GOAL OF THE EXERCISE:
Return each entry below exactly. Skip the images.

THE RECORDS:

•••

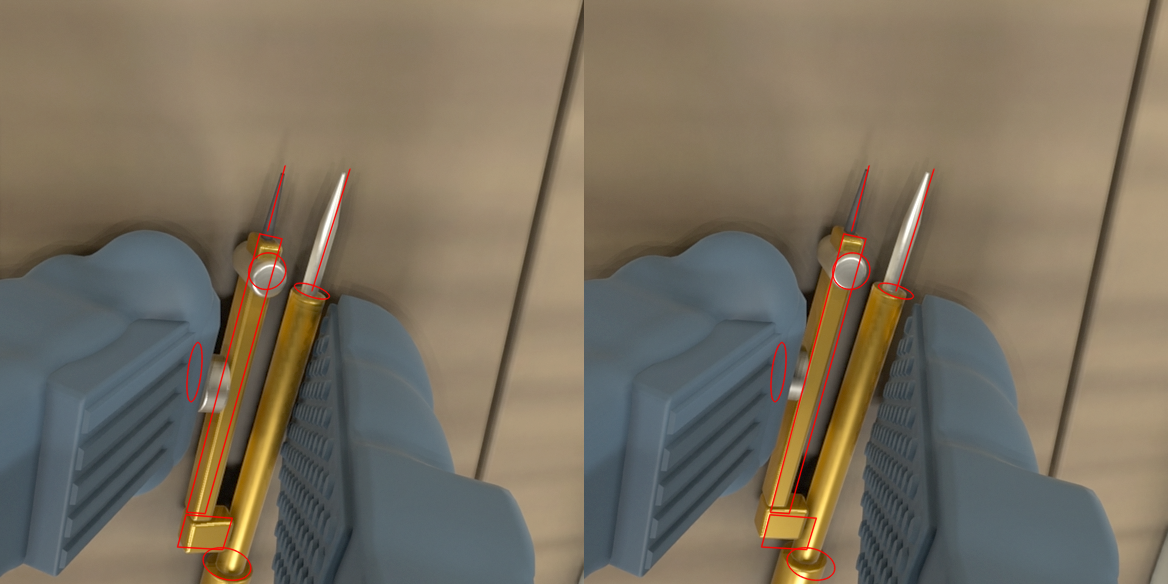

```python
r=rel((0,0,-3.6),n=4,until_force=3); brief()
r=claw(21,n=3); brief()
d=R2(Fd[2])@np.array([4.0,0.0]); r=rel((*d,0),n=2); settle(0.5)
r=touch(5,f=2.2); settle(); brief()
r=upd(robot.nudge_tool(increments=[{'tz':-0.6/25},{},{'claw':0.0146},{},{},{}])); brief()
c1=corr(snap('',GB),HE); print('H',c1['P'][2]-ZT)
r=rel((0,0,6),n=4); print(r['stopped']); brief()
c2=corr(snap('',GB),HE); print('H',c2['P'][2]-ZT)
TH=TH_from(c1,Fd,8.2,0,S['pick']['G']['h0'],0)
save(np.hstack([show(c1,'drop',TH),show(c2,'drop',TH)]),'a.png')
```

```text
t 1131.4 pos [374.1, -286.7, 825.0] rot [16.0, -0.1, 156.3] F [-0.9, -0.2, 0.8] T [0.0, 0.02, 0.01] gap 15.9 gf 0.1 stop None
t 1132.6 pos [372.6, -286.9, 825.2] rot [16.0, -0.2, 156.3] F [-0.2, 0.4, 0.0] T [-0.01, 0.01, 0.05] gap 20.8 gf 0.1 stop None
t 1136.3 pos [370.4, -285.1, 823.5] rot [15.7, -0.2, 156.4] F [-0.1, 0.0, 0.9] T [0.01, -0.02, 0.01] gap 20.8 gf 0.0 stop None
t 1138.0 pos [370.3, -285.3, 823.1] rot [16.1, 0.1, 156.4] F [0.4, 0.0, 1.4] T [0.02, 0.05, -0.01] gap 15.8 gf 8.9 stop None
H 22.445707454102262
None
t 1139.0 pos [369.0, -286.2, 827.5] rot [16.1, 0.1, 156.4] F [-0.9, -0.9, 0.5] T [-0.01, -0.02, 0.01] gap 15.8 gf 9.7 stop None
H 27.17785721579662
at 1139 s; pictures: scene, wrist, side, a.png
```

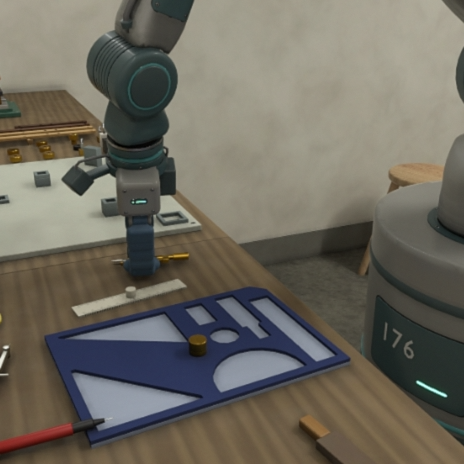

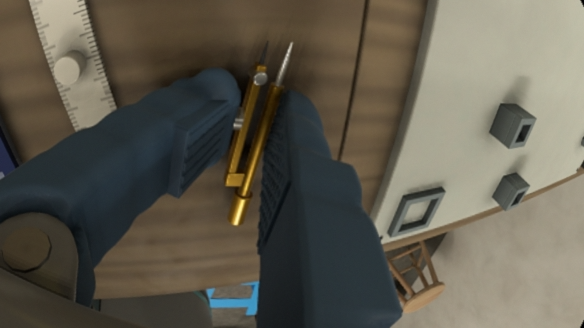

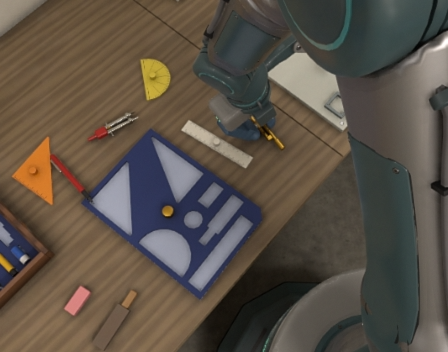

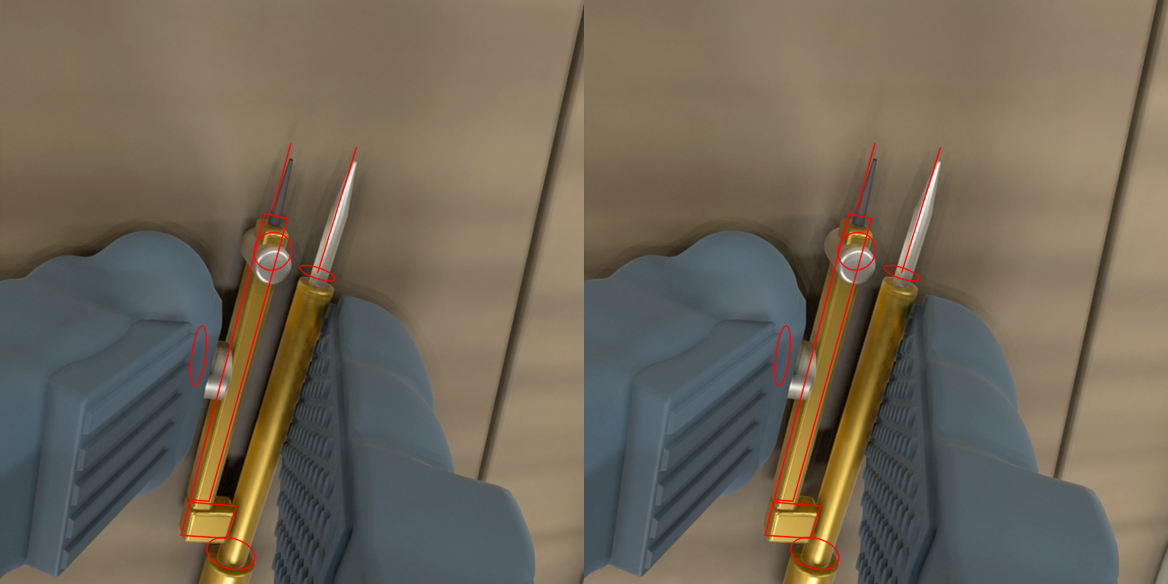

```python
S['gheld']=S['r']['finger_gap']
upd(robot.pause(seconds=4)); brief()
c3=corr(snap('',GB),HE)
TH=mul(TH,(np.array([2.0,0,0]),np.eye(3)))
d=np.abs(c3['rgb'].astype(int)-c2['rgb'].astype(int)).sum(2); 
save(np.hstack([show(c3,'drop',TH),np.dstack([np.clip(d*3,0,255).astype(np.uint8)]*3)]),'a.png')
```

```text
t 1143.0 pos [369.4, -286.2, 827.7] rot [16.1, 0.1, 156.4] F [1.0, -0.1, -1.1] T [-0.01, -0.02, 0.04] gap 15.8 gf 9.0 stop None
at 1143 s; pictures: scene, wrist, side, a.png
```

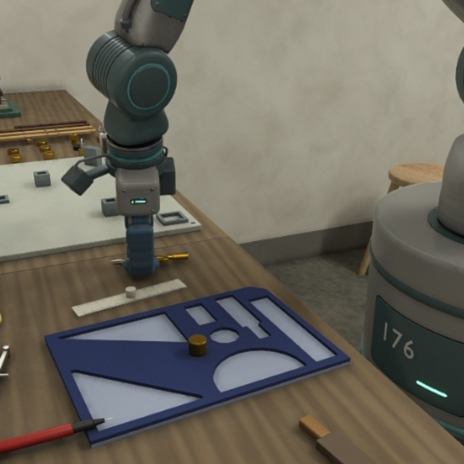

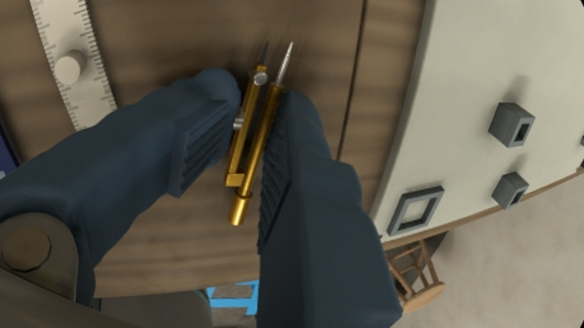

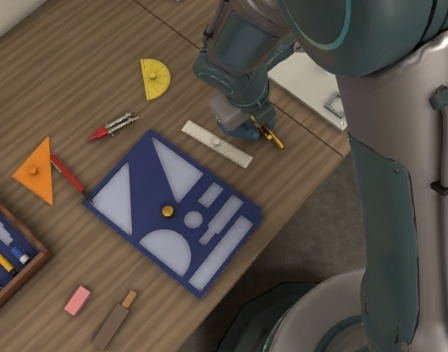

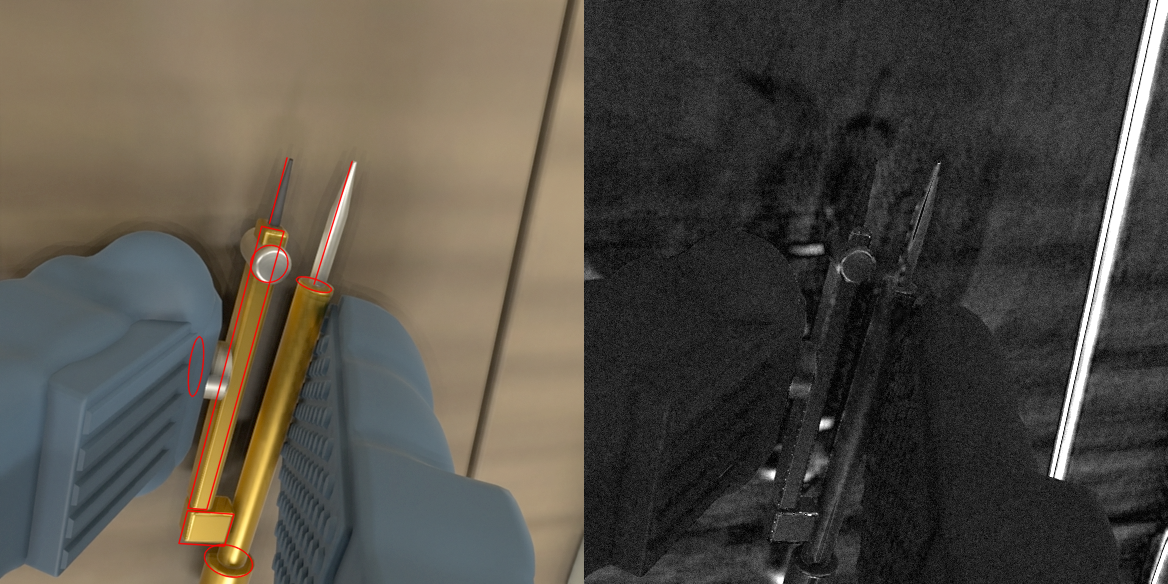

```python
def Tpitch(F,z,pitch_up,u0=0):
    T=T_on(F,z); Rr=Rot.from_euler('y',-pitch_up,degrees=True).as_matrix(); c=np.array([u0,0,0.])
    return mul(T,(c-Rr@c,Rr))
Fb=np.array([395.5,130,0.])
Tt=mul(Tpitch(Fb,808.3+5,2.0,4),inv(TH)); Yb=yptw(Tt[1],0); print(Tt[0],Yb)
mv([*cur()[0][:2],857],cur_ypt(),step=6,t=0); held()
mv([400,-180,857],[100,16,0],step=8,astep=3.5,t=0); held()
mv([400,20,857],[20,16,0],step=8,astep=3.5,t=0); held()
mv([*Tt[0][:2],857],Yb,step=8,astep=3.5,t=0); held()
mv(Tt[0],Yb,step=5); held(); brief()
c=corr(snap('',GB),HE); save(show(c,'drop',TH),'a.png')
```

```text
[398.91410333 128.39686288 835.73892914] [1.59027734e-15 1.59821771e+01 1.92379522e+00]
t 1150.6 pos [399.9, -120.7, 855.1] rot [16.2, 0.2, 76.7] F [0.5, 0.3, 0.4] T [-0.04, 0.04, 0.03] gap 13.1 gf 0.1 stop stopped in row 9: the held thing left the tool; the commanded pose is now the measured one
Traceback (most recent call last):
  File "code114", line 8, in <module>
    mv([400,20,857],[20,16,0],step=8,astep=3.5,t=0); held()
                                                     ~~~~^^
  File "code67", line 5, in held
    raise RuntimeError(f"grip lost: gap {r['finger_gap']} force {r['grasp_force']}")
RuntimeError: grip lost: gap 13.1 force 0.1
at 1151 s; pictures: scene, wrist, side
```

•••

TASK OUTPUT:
```python
r=rel((0,0,-3.6),n=4,until_force=3); brief()
r=claw(21,n=3); brief()
d=R2(Fd[2])@np.array([4.0,0.0]); r=rel((*d,0),n=2); settle(0.5)
r=touch(5,f=2.2); settle(); brief()
r=upd(robot.nudge_tool(increments=[{'tz':-0.6/25},{},{'claw':0.0146},{},{},{}])); brief()
c1=corr(snap('',GB),HE); print('H',c1['P'][2]-ZT)
r=rel((0,0,6),n=4); print(r['stopped']); brief()
c2=corr(snap('',GB),HE); print('H',c2['P'][2]-ZT)
TH=TH_from(c1,Fd,8.2,0,S['pick']['G']['h0'],0)
save(np.hstack([show(c1,'drop',TH),show(c2,'drop',TH)]),'a.png')
```

```text
t 1131.4 pos [374.1, -286.7, 825.0] rot [16.0, -0.1, 156.3] F [-0.9, -0.2, 0.8] T [0.0, 0.02, 0.01] gap 15.9 gf 0.1 stop None
t 1132.6 pos [372.6, -286.9, 825.2] rot [16.0, -0.2, 156.3] F [-0.2, 0.4, 0.0] T [-0.01, 0.01, 0.05] gap 20.8 gf 0.1 stop None
t 1136.3 pos [370.4, -285.1, 823.5] rot [15.7, -0.2, 156.4] F [-0.1, 0.0, 0.9] T [0.01, -0.02, 0.01] gap 20.8 gf 0.0 stop None
t 1138.0 pos [370.3, -285.3, 823.1] rot [16.1, 0.1, 156.4] F [0.4, 0.0, 1.4] T [0.02, 0.05, -0.01] gap 15.8 gf 8.9 stop None
H 22.445707454102262
None
t 1139.0 pos [369.0, -286.2, 827.5] rot [16.1, 0.1, 156.4] F [-0.9, -0.9, 0.5] T [-0.01, -0.02, 0.01] gap 15.8 gf 9.7 stop None
H 27.17785721579662
at 1139 s; pictures: scene, wrist, side, a.png
```





```python
S['gheld']=S['r']['finger_gap']
upd(robot.pause(seconds=4)); brief()
c3=corr(snap('',GB),HE)
TH=mul(TH,(np.array([2.0,0,0]),np.eye(3)))
d=np.abs(c3['rgb'].astype(int)-c2['rgb'].astype(int)).sum(2); 
save(np.hstack([show(c3,'drop',TH),np.dstack([np.clip(d*3,0,255).astype(np.uint8)]*3)]),'a.png')
```

```text
t 1143.0 pos [369.4, -286.2, 827.7] rot [16.1, 0.1, 156.4] F [1.0, -0.1, -1.1] T [-0.01, -0.02, 0.04] gap 15.8 gf 9.0 stop None
at 1143 s; pictures: scene, wrist, side, a.png
```





```python
def Tpitch(F,z,pitch_up,u0=0):
    T=T_on(F,z); Rr=Rot.from_euler('y',-pitch_up,degrees=True).as_matrix(); c=np.array([u0,0,0.])
    return mul(T,(c-Rr@c,Rr))
Fb=np.array([395.5,130,0.])
Tt=mul(Tpitch(Fb,808.3+5,2.0,4),inv(TH)); Yb=yptw(Tt[1],0); print(Tt[0],Yb)
mv([*cur()[0][:2],857],cur_ypt(),step=6,t=0); held()
mv([400,-180,857],[100,16,0],step=8,astep=3.5,t=0); held()
mv([400,20,857],[20,16,0],step=8,astep=3.5,t=0); held()
mv([*Tt[0][:2],857],Yb,step=8,astep=3.5,t=0); held()
mv(Tt[0],Yb,step=5); held(); brief()
c=corr(snap('',GB),HE); save(show(c,'drop',TH),'a.png')
```

```text
[398.91410333 128.39686288 835.73892914] [1.59027734e-15 1.59821771e+01 1.92379522e+00]
t 1150.6 pos [399.9, -120.7, 855.1] rot [16.2, 0.2, 76.7] F [0.5, 0.3, 0.4] T [-0.04, 0.04, 0.03] gap 13.1 gf 0.1 stop stopped in row 9: the held thing left the tool; the commanded pose is now the measured one
Traceback (most recent call last):
  File "code114", line 8, in <module>
    mv([400,20,857],[20,16,0],step=8,astep=3.5,t=0); held()
                                                     ~~~~^^
  File "code67", line 5, in held
    raise RuntimeError(f"grip lost: gap {r['finger_gap']} force {r['grasp_force']}")
RuntimeError: grip lost: gap 13.1 force 0.1
at 1151 s; pictures: scene, wrist, side
```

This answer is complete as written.